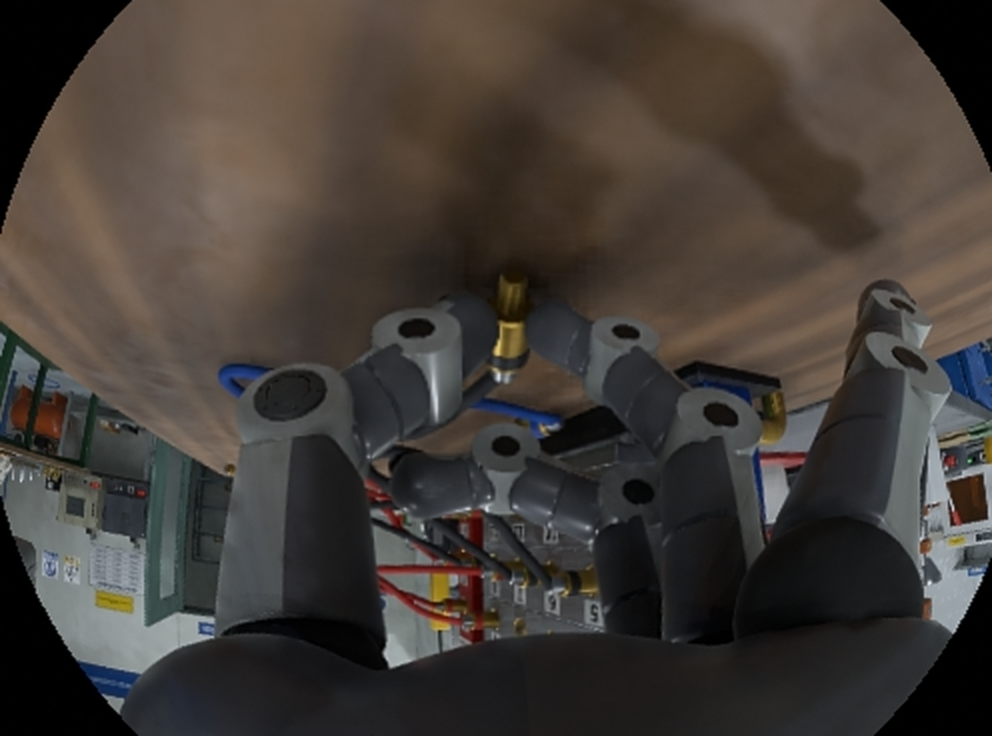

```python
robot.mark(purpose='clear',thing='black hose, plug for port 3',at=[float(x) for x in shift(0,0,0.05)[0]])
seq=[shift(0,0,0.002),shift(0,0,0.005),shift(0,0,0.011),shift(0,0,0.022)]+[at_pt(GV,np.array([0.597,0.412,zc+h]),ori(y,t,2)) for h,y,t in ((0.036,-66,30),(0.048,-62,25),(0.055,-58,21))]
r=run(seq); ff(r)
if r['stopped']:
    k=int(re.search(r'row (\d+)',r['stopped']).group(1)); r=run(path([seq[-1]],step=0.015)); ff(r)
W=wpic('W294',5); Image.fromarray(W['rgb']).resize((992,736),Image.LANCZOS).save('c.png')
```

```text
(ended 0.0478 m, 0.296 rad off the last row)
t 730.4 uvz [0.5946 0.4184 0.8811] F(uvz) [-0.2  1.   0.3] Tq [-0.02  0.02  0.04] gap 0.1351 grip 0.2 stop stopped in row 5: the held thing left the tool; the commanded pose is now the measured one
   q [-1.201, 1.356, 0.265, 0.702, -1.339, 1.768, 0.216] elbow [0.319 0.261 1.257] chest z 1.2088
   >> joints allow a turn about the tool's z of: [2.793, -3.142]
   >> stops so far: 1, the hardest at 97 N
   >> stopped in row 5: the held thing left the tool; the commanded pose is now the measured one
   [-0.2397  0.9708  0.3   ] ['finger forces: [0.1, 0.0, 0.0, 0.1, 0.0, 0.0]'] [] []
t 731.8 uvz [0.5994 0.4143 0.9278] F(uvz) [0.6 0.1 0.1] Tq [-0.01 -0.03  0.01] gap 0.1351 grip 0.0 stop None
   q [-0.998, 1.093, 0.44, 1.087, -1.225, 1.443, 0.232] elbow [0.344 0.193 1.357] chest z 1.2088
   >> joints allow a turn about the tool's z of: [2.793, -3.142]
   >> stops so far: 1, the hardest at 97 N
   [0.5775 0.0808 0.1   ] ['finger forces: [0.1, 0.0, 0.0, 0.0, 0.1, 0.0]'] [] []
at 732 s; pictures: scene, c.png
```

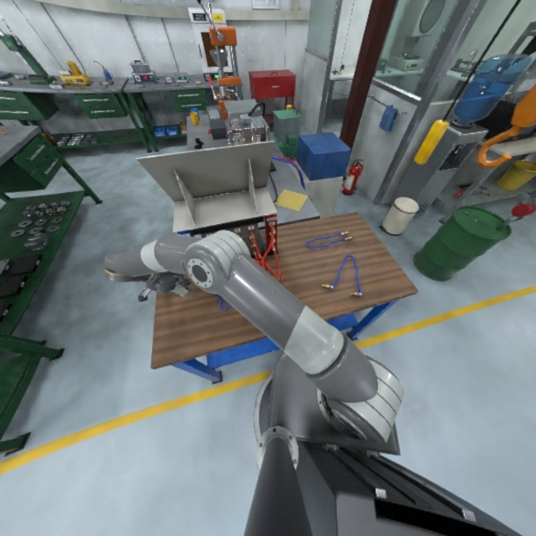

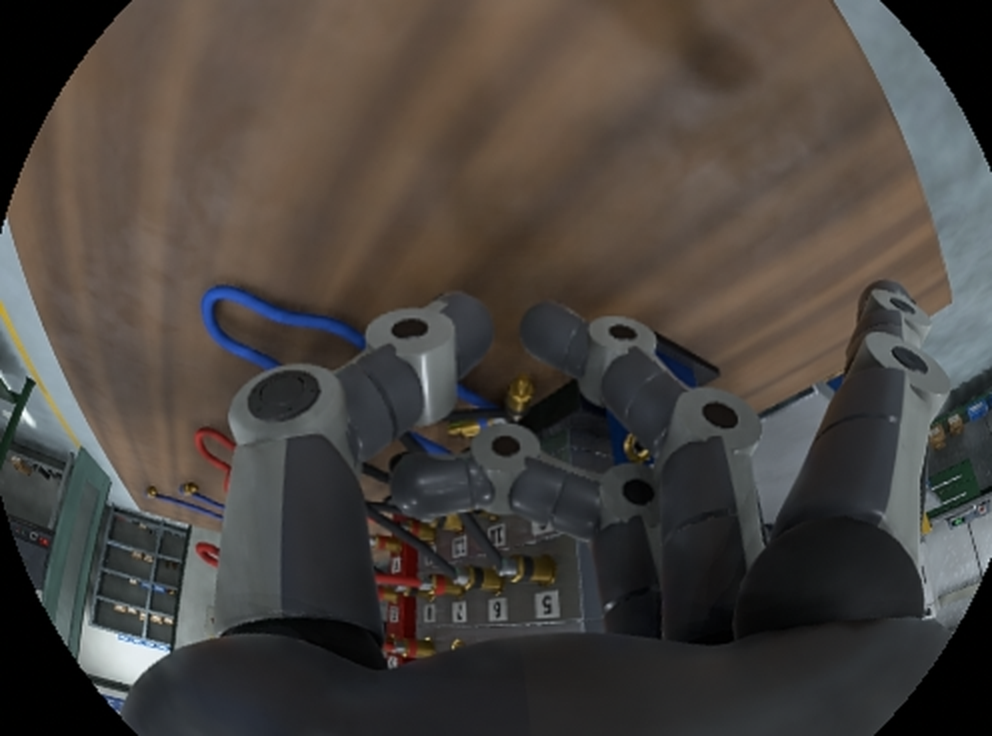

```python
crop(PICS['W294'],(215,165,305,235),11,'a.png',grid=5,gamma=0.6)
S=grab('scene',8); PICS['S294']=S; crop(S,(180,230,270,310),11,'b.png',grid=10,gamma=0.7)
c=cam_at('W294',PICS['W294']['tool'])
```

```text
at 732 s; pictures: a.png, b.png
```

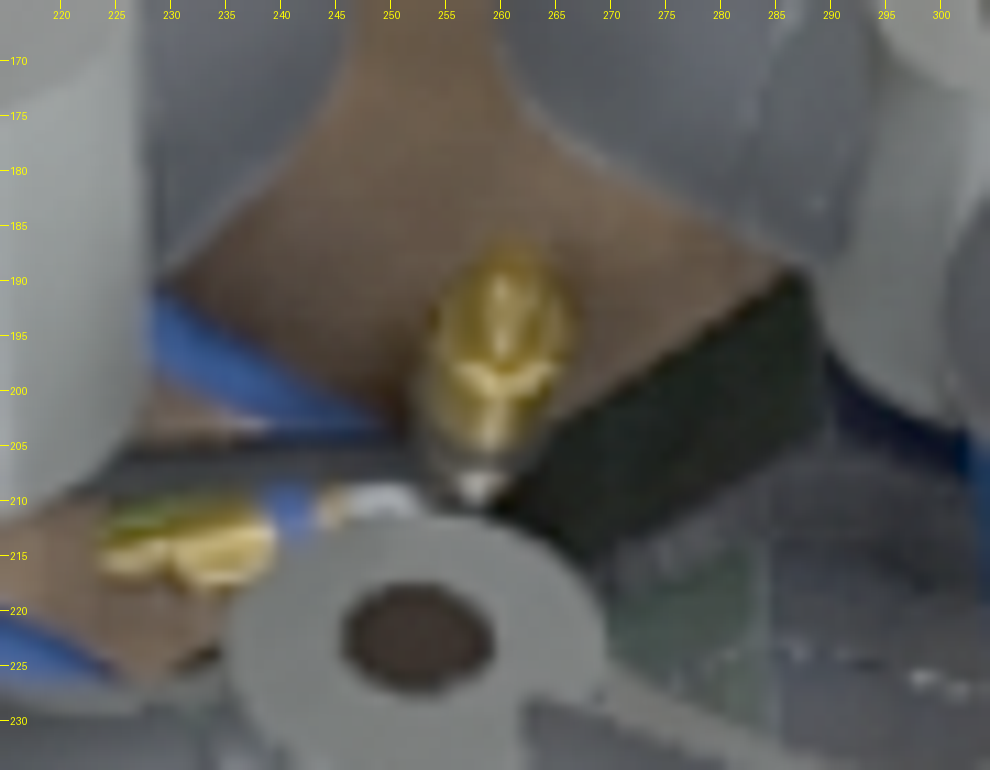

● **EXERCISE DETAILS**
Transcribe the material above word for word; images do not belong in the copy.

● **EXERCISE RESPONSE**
```python
robot.mark(purpose='clear',thing='black hose, plug for port 3',at=[float(x) for x in shift(0,0,0.05)[0]])
seq=[shift(0,0,0.002),shift(0,0,0.005),shift(0,0,0.011),shift(0,0,0.022)]+[at_pt(GV,np.array([0.597,0.412,zc+h]),ori(y,t,2)) for h,y,t in ((0.036,-66,30),(0.048,-62,25),(0.055,-58,21))]
r=run(seq); ff(r)
if r['stopped']:
    k=int(re.search(r'row (\d+)',r['stopped']).group(1)); r=run(path([seq[-1]],step=0.015)); ff(r)
W=wpic('W294',5); Image.fromarray(W['rgb']).resize((992,736),Image.LANCZOS).save('c.png')
```

```text
(ended 0.0478 m, 0.296 rad off the last row)
t 730.4 uvz [0.5946 0.4184 0.8811] F(uvz) [-0.2  1.   0.3] Tq [-0.02  0.02  0.04] gap 0.1351 grip 0.2 stop stopped in row 5: the held thing left the tool; the commanded pose is now the measured one
   q [-1.201, 1.356, 0.265, 0.702, -1.339, 1.768, 0.216] elbow [0.319 0.261 1.257] chest z 1.2088
   >> joints allow a turn about the tool's z of: [2.793, -3.142]
   >> stops so far: 1, the hardest at 97 N
   >> stopped in row 5: the held thing left the tool; the commanded pose is now the measured one
   [-0.2397  0.9708  0.3   ] ['finger forces: [0.1, 0.0, 0.0, 0.1, 0.0, 0.0]'] [] []
t 731.8 uvz [0.5994 0.4143 0.9278] F(uvz) [0.6 0.1 0.1] Tq [-0.01 -0.03  0.01] gap 0.1351 grip 0.0 stop None
   q [-0.998, 1.093, 0.44, 1.087, -1.225, 1.443, 0.232] elbow [0.344 0.193 1.357] chest z 1.2088
   >> joints allow a turn about the tool's z of: [2.793, -3.142]
   >> stops so far: 1, the hardest at 97 N
   [0.5775 0.0808 0.1   ] ['finger forces: [0.1, 0.0, 0.0, 0.0, 0.1, 0.0]'] [] []
at 732 s; pictures: scene, c.png
```



```python
crop(PICS['W294'],(215,165,305,235),11,'a.png',grid=5,gamma=0.6)
S=grab('scene',8); PICS['S294']=S; crop(S,(180,230,270,310),11,'b.png',grid=10,gamma=0.7)
c=cam_at('W294',PICS['W294']['tool'])
```

```text
at 732 s; pictures: a.png, b.png
```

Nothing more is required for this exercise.